About Mike Massimino - Former NASA Astronaut, NY Times Bestselling Author, Media & TV Personality; Columbia University Professor:
A spacewalker on the final two Hubble Space Telescope servicing missions, Mike Massimino and his crews traveled faster (Mach 26) and higher (350 miles) than any other astronauts in the 21st century while increasing the discovery capabilities of arguably the greatest scientific instrument ever built by a factor of 100.
During the final Hubble servicing mission, Mike was faced with both success and life-threatening challenges as he performed the most intricate repair ever attempted in space. Mike set a team record for cumulative spacewalking time on a single space shuttle mission, was the last person to work inside of the Hubble Space Telescope, and was the first person to tweet from space. He persisted through three rejections over 7 years on his way to becoming an astronaut, including overcoming a medical disqualification by training his eyes and brain to see better.

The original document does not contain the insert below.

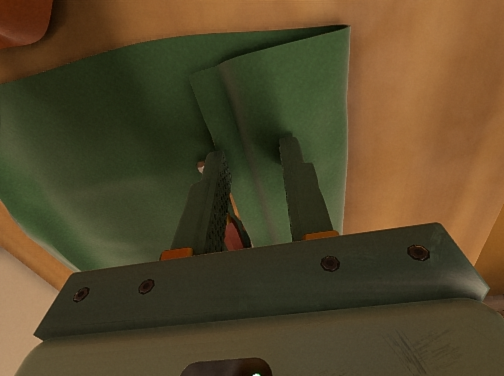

Mike has made numerous television appearances, including a recurring role as himself on the CBS comedy The Big Bang Theory. He was the host for the Science Channel Series The Planets and Beyond, a commentator on Discovery Channel’s Space Launch Live, and was featured in National Geographic
Television’s One Strange Rock and in the Netflix series Worn Stories. Mike is a frequent guest on morning shows and late-night television including The Today Show, Good Morning America, and The Late Show with David Letterman, and a guest expert on network and cable news including NBC, ABC, CBS, CNN, Fox News Channel, MSNBC, and CNBC.
Mike’s first book, Spaceman: An Astronaut’s Unlikely Journey to Unlock the Secrets of the Universe, has received rave reviews and is a New York Times best-seller. His second book, Spaceman: The True Story of a Young Boy’s Journey to Becoming an Astronaut (for young readers) is a National Science Teachers Association 2021 Best STEM Book Winner.

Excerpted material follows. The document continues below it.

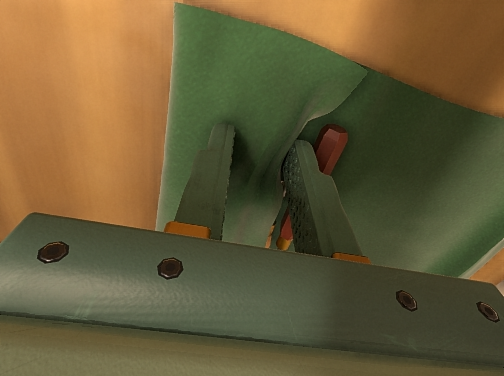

Mike uses humor and his unique storytelling ability to inspire audiences to identify the passion in their work, to use teamwork and innovation to solve problems, to provide leadership in the face of adversity and crisis, and to never give up when pursuing a goal.
What Mike Massimino Talks About:
One Out of a Million is Not Zero: When the odds are against you, do it anyway
Mike’s dream of becoming an astronaut began when he was six years old watching Neil Armstrong take the first steps on the moon. The path to achieving this dream was wrought with unexpected challenges, failures, disappointments, and self-doubt. Mike was rejected three times by NASA including a medical disqualification which Mike overcame by teaching his eyes and brain to “see better.” His persistence paid off when he was selected to be an astronaut on his fourth try. Mike stresses that as long as you keep trying, no matter the obstacles, achieving your goal is possible.

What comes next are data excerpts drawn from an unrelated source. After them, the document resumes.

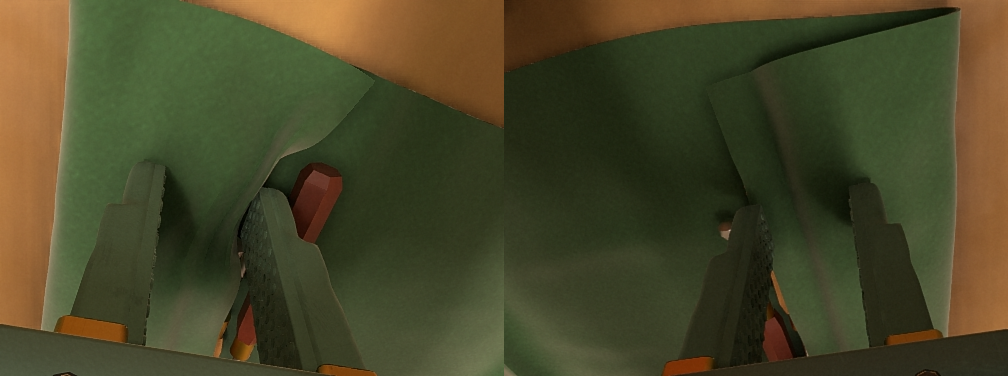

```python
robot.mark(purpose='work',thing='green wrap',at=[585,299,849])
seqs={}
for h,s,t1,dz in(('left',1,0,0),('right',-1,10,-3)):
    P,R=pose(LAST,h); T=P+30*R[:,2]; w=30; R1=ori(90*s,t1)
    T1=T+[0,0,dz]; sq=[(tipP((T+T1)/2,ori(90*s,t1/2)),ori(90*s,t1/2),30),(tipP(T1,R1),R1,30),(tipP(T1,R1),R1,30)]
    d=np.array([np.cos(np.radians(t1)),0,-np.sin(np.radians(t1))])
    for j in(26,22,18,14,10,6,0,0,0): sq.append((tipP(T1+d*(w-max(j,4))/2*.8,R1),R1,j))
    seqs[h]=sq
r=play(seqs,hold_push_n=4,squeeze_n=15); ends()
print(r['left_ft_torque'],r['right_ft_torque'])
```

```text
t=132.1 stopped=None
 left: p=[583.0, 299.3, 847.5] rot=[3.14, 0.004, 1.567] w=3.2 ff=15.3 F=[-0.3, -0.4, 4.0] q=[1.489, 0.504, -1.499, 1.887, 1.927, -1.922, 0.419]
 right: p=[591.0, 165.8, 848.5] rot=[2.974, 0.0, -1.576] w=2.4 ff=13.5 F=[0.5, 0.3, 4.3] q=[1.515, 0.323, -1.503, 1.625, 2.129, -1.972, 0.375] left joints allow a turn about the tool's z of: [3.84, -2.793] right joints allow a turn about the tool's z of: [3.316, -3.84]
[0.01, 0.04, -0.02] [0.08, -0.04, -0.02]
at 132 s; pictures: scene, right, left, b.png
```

The Team’s Success is Your Success: You cannot do this alone. You will succeed or fail as a team
The culture at NASA emphasized the importance of teamwork, and put the success of the team and the mission above individual accomplishments. Strong relationships between team members were forged through the extraordinary experiences that Mike and his fellow astronauts shared during their training and spaceflights. This teamwork enabled them to successfully complete their training, overcome tragedy, build the International Space Station, and repair the Hubble Space Telescope. Mike discusses how the NASA models for teamwork and leadership can be applied to the business world and in life.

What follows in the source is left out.